Startups unable to raise fresh capital and find traction with customers are increasingly closing their doors. It's a result of a funding market that has dried up after years of venture capital growth, and business models that worked during Covid-19 or before the pandemic are no longer viable.

Investors today are willing to sit on the sidelines as initial public offerings and other startup exits have come to a screeching halt.

The latest high-profile startup to close up shop is Zume, a Bay Area pizza-making startup that at one point was valued at more than $2 billion. Backed by $445 million in VC funding from a lineup of investors that included Softbank Group Corp., the startup announced earlier this month it was shutting down and liquidating assets.

While Zume is one of the more visible recent startup flameouts, it's not alone. Cana, a Bay Area beverage startup that made a machine that could serve thousands of beverages on demand, shut down in May after failing to find new funding. Cana raised $30 million in early 2022 and brought on actor Patrick Stewart as a brand ambassador.

Pittsburgh autonomous-driving startup Argo AI shut down in late 2022 after raising more than $1 billion from Ford Motor Co. in 2017. Nirvana Money, a fintech startup launched by former PayPal Inc. CEO Bill Harris, also shut down in late 2022, folding just weeks after a late-October launch. Austin, Texas-based Scribe Media, a book-publishing startup founded by controversial author Tucker Max, had grown to 100 employees before shutting down in May. In 2019, Max predicted the company would one day be valued at more than $1 billion.

Heath-care startups like FemTec Health, Sickweather Inc. and Medly, all backed by VC funding, have shut down in 2023. At least 10 biotech startups have shut down in Boston this year.

The startup market has been overdue for a correction, said David Schonthal, an investor at 7wireVentures LLC and professor at Northwestern University's Kellogg School of Management. 

“There’s no way that as many businesses, startups that exist right now deserve to exist in the long run,” Schonthal said. “This correction, or whatever you want to call this moment in time, will serve as an arbiter of what is a good business and what is not a good business. … In general, it will clear out some of the noise that has been in the market the last couple years.

“This will cost people jobs," Schonthal added. "There will be some pretty unfortunate human fallout from this. But there's no way that the market can continue to support as many startups that exist. Money will find the deals that are best to support and, unfortunately, that will leave some behind.” 
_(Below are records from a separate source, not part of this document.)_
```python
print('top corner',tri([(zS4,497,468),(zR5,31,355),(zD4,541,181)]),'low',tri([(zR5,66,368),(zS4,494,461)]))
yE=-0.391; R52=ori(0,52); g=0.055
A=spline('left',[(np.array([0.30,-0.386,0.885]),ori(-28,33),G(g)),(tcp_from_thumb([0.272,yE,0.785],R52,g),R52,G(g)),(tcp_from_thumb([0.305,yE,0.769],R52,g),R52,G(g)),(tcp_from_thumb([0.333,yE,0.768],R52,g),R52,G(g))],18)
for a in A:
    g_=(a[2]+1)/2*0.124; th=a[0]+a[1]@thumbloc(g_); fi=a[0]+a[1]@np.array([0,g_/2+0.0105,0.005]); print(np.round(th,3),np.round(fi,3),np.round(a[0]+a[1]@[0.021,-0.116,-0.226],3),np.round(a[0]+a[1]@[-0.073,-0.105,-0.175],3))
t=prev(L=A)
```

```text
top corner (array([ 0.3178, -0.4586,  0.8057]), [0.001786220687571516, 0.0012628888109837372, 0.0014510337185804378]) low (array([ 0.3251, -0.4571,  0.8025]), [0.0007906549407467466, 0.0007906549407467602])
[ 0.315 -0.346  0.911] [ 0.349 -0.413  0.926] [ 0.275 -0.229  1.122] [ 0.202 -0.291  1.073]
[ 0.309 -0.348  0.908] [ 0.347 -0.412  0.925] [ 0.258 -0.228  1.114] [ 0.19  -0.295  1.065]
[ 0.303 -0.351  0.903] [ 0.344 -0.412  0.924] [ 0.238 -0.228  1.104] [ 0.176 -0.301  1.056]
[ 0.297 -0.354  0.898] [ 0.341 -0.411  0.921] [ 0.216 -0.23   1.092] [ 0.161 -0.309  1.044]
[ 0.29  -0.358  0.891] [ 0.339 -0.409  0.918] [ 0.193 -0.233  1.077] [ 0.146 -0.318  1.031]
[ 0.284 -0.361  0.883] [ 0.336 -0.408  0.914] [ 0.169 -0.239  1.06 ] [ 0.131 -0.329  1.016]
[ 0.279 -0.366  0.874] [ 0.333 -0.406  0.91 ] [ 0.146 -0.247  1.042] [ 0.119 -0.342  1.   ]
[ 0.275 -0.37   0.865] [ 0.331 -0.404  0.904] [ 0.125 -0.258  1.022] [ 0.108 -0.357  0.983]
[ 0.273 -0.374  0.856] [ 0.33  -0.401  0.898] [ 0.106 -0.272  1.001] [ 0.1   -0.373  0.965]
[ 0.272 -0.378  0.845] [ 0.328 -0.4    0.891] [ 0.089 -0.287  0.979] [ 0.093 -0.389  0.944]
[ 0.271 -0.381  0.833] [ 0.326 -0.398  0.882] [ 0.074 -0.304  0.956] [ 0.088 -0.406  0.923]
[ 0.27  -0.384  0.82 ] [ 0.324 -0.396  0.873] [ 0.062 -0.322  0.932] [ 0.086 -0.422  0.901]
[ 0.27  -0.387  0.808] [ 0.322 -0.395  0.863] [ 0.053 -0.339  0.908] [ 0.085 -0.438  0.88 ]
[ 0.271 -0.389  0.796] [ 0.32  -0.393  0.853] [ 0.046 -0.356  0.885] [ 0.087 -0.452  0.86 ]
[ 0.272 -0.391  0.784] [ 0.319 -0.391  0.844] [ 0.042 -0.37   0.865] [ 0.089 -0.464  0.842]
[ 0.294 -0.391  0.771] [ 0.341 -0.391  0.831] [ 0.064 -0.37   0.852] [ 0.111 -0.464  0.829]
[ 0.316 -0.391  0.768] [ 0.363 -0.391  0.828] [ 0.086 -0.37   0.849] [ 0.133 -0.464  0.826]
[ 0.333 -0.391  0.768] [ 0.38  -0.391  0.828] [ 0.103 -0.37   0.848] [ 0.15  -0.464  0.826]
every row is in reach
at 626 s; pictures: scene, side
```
For startups that shut down this year, many cite the changing economic environment and lack of funding as the cause of death. Biotech startup Goldfinch Bio, which raised $100 million in 2020, had "funding challenges" before closing its doors in January. Biometric authentication startup Tascent, which shut down in March after raising $40 million, had trouble scaling its manufacturing processes. Investment app Clim8, backed with $20 million in funding, closed in March and cited "dramatic changes" to the funding environment, along with rising inflation. 

But not all of the startup world is struggling in 2023. Artificial intelligence is thriving, and AI startups make up half of all the new North American unicorns in 2023.

These startups are hauling in massive funding rounds, with some having hardly any revenue — and, in some cases, barely a product. Mistral AI, a Paris startup that's only four weeks old, raised a $113 million seed round for its generative AI tech that aims to take on OpenAI.